Met den ondergang der Armada vangt voor de Nederlanders een tijdperk
van overwinning en voorspoed aan; als door een tooverslag was eensklaps
de stand van zaken te hunnen gunste veranderd. Het bondgenootschap met
Engeland, dat tot dusver weinig had beteekend, was door de
gemeenschappelijk behaalde overwinning steviger dan ooit bevestigd. De
veerkracht, de moed en de hulpmiddelen der Nederlanders waren
aangegroeid, terwijl Philips’ hulpbronnen aan geld en manschappen
tengevolge van het ontzettende verlies, dat hij geleden had, bijna geheel
waren uitgeput. Hierbij kwam nog, dat ook in Frankrijk tengevolge van de
troonsbestijging van Hendrik IV weldra de zaken voor de Nederlanders
eene gunstige wending namen. Toen Philips II de ligue tegen Hendrik IV
ondersteunde, zag Parma zich genoodzaakt om zijn leger te verdeelen en
daardoor zijne kracht te versnipperen. Op de oproerige Nederlanders alleen
had hij wellicht nog meer dan eene overwinning kunnen behalen, maar de
Nederlanders en Hendrik IV tegelijk te bevechten, dat ging boven zijne
macht.

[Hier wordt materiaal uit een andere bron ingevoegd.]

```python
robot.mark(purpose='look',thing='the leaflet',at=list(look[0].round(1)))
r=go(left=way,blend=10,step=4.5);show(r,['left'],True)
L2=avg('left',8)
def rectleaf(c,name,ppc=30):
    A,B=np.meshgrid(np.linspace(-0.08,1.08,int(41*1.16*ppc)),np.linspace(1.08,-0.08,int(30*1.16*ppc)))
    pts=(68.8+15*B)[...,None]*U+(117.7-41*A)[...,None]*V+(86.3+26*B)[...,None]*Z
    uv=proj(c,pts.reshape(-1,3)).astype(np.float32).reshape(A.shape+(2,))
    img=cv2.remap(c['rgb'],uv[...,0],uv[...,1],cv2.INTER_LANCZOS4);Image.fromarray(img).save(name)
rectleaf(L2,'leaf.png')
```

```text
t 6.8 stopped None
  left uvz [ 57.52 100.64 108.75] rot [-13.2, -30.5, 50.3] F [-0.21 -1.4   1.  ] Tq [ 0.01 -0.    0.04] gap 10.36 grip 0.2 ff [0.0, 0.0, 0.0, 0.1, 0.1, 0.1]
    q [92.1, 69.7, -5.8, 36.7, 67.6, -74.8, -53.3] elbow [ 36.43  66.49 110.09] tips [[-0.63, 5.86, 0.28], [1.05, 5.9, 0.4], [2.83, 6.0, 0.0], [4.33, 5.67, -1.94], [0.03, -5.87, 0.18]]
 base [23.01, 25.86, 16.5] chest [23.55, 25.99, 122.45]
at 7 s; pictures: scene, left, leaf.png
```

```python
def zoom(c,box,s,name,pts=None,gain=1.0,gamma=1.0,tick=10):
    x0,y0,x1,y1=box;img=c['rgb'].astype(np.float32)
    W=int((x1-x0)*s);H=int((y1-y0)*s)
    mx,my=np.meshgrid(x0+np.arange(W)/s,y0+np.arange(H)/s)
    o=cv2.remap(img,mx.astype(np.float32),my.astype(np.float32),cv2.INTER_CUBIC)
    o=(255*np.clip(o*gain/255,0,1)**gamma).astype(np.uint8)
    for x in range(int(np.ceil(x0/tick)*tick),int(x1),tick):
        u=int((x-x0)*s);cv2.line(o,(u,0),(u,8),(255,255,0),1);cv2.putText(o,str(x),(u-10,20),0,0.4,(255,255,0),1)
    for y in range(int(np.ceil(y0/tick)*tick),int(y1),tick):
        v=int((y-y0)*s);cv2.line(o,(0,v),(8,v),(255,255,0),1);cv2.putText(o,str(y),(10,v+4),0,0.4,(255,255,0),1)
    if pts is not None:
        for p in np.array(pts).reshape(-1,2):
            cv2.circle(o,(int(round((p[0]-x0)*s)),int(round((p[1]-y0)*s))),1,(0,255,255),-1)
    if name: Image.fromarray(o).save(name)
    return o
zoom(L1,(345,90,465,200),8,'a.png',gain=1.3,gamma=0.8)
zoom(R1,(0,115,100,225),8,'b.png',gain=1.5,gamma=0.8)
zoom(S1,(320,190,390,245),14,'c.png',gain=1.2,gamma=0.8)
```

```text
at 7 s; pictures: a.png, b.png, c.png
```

Bovendien werd Parma in het jaar 1589 ziek en kreeg hij nooit zijne
volle kracht terug; zijne werkzaamheid werd verlamd door kuiperijen,
welke zijne vijanden aan het Spaansche hof tegen hem smeedden; de
krijgstucht onder de Spaansche troepen verdween bijna geheel, tengevolge
van de onregelmatige betaling van hunne soldij, en zelfs des hertogs
geestkracht was niet bij machte om die volkomen te herstellen.